Belated Beltane Feast

Oatcakes on a wood table

According to Mother Earth Living, “Ancient Celts ate and drank heartily during their traditional fire festival on the eve of May Day, which celebrated the return of the light half of the year. From the fulachta fiaolha (cooking pits of the Celtic tribes), this feast features organic flavors of the wild, with foods gathered from the seas, the forests, and the meadows.”

Smithsonian tells us about a Beltane cake, which doesn’t sound like as much fun as a king cake—for the person who received this blackened piece as described in the 1922 book The Golden Bough, by Sir James George Frazer:

Towards the close of the entertainment, the person who officiated as master of the feast produced a large cake baked with eggs and scalloped round the edge, called am bonnach bea-tinei.e., the Beltane cake. It was divided into a number of pieces, and distributed in great form to the company. There was one particular piece which whoever got was called cailleach beal-tinei.e., the Beltane carline, a term of great reproach. Upon his being known, part of the company laid hold of him and made a show of putting him into the fire; but the majority interposing, he was rescued.
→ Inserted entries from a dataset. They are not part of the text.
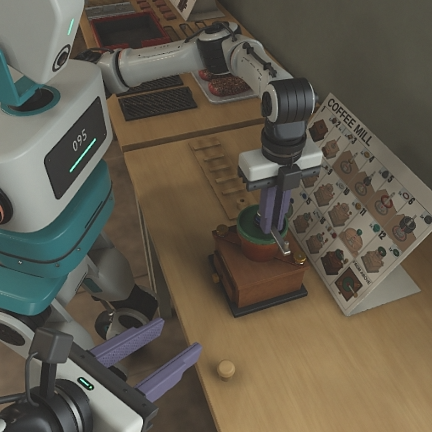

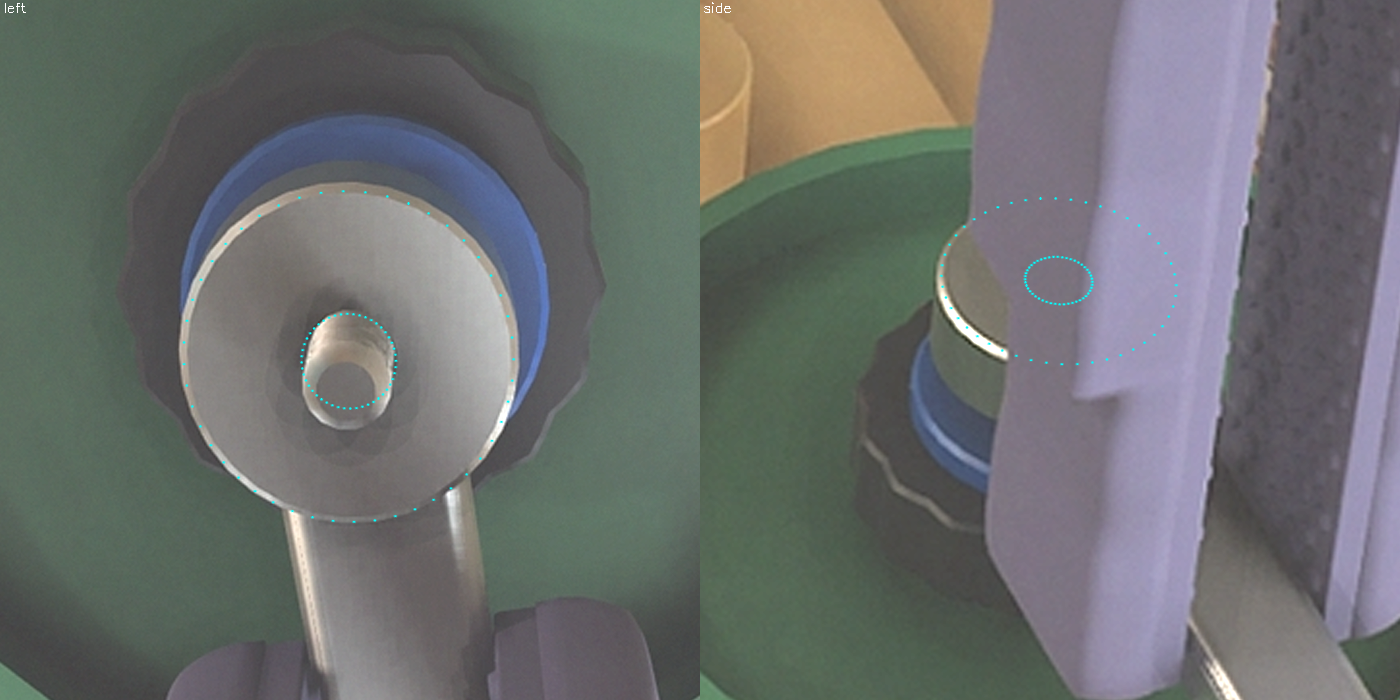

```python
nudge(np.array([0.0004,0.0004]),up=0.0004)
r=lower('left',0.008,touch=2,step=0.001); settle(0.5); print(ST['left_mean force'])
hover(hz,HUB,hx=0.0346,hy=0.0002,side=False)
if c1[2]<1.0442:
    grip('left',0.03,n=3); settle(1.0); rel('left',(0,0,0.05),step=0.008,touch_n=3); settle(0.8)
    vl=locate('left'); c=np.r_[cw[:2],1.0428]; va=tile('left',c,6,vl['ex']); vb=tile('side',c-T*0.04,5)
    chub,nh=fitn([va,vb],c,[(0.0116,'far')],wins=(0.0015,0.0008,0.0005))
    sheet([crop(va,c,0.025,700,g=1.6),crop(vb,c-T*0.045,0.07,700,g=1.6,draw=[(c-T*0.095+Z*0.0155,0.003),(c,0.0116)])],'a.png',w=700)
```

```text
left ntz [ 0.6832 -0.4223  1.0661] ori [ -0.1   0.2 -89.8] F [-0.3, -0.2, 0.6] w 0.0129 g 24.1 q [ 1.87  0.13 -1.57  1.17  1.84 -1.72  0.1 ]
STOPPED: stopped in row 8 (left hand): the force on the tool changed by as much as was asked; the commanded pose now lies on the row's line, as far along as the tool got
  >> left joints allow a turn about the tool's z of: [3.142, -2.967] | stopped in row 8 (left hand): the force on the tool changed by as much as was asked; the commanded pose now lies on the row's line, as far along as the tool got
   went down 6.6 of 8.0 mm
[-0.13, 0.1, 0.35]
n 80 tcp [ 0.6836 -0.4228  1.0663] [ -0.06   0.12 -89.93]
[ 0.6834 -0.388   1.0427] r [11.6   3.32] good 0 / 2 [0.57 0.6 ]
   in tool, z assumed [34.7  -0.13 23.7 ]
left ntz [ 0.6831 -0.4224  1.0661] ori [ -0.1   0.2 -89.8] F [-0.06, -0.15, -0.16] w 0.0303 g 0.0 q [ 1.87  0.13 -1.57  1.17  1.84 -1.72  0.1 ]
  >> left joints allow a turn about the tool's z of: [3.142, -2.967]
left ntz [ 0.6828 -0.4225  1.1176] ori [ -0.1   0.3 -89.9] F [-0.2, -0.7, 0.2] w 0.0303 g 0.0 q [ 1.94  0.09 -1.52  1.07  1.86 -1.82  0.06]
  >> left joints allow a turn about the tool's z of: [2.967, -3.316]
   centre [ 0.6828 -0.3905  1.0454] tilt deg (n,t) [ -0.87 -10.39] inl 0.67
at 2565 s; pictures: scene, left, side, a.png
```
And in some places they laid him flat on the ground, making as if they would quarter him. Afterwards, he was pelted with egg-shells, and retained the odious appellation during the whole year. And while the feast was fresh in people’s memory, they affected to speak of the cailleach beal-tine as dead.

While Beltane is not a Thelemic holiday or feast per se, it seems appropriate to enjoy revelry and celebration honoring sacred sexuality and the return of Spring. Why not feast on some of the recipes here? Some provide an opportunity to forage for native plants as Br. Kim M. has described online recently.

Stephanie

One Comment

  1. Bannocks also show up in a Scottish Bealtain tradition in which the broken bread is thrown beyond the edges of ones property while walking its perimeter as a way of keeping out the less beneficial local spirits who had sway in winter but now must accept their bread as payment to stay away through Summer.